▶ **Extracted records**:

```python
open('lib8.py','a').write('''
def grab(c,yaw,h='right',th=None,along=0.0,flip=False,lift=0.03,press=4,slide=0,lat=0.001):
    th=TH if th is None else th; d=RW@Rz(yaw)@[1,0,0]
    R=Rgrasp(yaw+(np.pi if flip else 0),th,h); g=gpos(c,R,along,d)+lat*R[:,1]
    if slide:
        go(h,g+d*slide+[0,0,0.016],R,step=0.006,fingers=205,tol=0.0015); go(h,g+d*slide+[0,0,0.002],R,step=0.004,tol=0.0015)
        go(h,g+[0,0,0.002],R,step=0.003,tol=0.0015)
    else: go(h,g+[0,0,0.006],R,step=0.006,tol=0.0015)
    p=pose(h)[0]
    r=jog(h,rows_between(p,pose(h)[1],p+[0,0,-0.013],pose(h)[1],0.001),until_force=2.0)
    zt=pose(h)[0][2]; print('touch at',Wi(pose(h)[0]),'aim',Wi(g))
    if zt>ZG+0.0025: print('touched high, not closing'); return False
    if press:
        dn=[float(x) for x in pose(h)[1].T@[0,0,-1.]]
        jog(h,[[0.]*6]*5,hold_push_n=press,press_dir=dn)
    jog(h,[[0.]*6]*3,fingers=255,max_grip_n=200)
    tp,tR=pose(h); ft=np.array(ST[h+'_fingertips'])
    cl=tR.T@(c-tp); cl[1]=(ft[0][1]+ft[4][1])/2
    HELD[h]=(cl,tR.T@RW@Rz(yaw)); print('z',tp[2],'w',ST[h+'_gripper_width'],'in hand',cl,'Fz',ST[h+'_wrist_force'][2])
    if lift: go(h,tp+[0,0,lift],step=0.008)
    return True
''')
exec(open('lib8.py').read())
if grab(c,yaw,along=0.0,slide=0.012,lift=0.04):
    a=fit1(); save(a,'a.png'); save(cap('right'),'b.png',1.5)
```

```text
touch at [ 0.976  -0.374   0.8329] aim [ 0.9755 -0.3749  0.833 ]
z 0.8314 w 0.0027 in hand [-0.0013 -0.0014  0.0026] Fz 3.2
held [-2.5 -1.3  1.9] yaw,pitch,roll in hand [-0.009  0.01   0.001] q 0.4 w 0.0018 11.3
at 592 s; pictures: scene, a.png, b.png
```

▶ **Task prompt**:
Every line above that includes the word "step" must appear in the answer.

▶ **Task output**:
        go(h,g+d*slide+[0,0,0.016],R,step=0.006,fingers=205,tol=0.0015); go(h,g+d*slide+[0,0,0.002],R,step=0.004,tol=0.0015)
        go(h,g+[0,0,0.002],R,step=0.003,tol=0.0015)
    else: go(h,g+[0,0,0.006],R,step=0.006,tol=0.0015)
    if lift: go(h,tp+[0,0,lift],step=0.008)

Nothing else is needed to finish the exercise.